To collect them today for a British readership that has lived through what they describe is to place a lot of faith in the transforming charm of Barnes' style. They are yesterday's journalism, after all, and we now view such episodes as the "war of Jennifer's Ear" and the scramble for control of Harrods with the dead feeling Barnes had then about the Westland Affair: "four years later, few can remember, fewer still care about, the details of this imbroglio". And yet, while these exercises are obviously peripheral to Barnes' ambitions as a writer, they are done with such skill, curiosity and evident enjoyment that they amount to more of a book, and a better one, than we are at first led to expect.

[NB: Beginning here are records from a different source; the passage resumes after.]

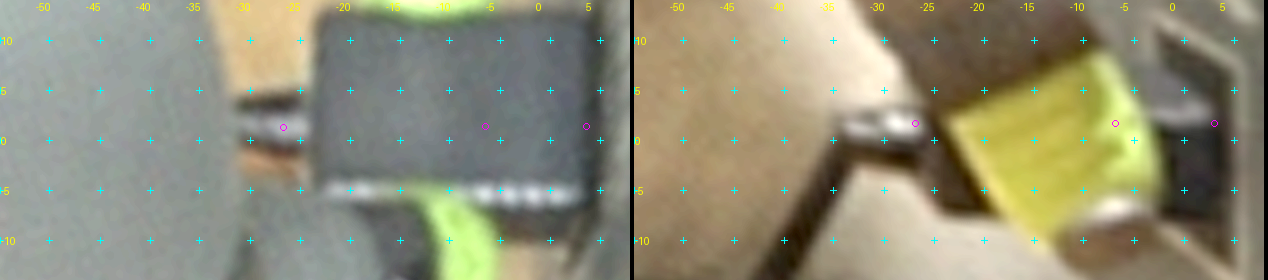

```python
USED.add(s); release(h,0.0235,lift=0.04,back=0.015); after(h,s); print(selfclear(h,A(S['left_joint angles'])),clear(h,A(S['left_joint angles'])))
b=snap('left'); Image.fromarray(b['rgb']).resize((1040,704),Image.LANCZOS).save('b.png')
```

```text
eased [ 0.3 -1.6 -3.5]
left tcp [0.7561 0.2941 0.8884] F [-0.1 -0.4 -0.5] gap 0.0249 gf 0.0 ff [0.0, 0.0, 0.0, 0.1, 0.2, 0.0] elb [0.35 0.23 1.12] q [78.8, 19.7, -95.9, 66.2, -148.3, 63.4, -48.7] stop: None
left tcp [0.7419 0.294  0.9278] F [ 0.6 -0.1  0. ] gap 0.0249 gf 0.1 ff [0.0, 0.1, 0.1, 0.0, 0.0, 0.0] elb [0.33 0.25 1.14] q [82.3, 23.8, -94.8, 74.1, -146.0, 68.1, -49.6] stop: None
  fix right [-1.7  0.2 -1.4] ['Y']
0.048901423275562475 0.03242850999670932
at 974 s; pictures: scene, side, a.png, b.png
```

Some of the earlier essays do give a sense of an author constrained by commission against his instincts. Though Barnes's most recent novel, The Porcupine (1992), dealt with an Eastern European dictator, and while he has himself been called a "chameleon sort of writer", English politics has not seemed a natural habitat. When, indeed, he leaves his North London home to canvas for the Labour Party on the streets - the streets of North London, mind - the shock is palpable: "plunged hip-deep into the carbon monoxide" of Chetwynd Road, NW5, he seems only more remote from the voter.
At home, England seems less his "own country" than France would be: when he describes locals lining the shores beneath a collapsing clifftop hotel at Scarborough "in the hope of plundering an intact bidet", he surely mistakes the toilet habits of the North Yorkshire scavenger.
In time, however, Barnes allows himself to wander off the political main road into quirkier byways of detail which better suit his authorial temperament. There are essays on mazes and on our stamps and coinage, and an enchanted piece of sportswriting, an account of Kasparov's humiliation of Nigel Short in the World Chess Championship.
The political commentary, too, is increasingly salted by his own prejudices, admittedly on the safe side (versus Thatcher, the Sun, Andrew Lloyd Webber). The indignation of two more recent pieces - on Thatcher's memoirs and the fifth anniversary of the fatwah against Salman Rushdie - is a surprise, though cynics might observe how it takes a bad book, and a threat against another novelist of his generation to get Barnes' blood properly boiling.
The sharpest single putdown in a book which is otherwise genial to the brink of a fault is aimed at Rushdie's ex-wife Marianne Wiggins, executed through typically inspired play with the proverbial: "I remember ... how she once winsomely declared to me that she wanted to be, as a writer, no more than a mere foothill beside the mighty mountain that was Salman. Alas, when Muhammad came to the mountain the foothill hightailed it over the horizon."
One piece by itself justifies the whole book, a 50-page exploration of the Lloyds dbcle: an institution which has been genuinely mysterious to the great majority of Britons, and in recent times a rare instance of privilege proving a curse. Richly researched but engagingly anecdotal, Barnes' report combines factual authority with metaphorical panache, of the sort that imagines the Hardship Committee set up to see that "every last Irish sixpence is wrung out of [the Names] before depositing them like dishrags on the shores of destitution".
The people Barnes interviews are given, or miraculously have, the same knack of vivid expression, from the burnt Name who doubts the influence of the Masons within Lloyd's - "I don't believe they all climbed into their aprons and said 'Let's shaft the Names' " - to the financial journalist who pictures the firm in the gorged 1980s as "a garden in which the rabbits were in charge of the lettuce". Barnes ponders how little public sympathy has been extended to those ruined by their own wealth; but his own compassion for the likes of his West Country Widow ("The worst part is the post. You literally shake for half an hour when it comes") is evident, and raises the suspicion that he might, like his fellow novelist Melvyn Bragg, have been a Name himself. In which case the reader can imagine the New Yorker's giant fee for the piece being swallowed by the subject.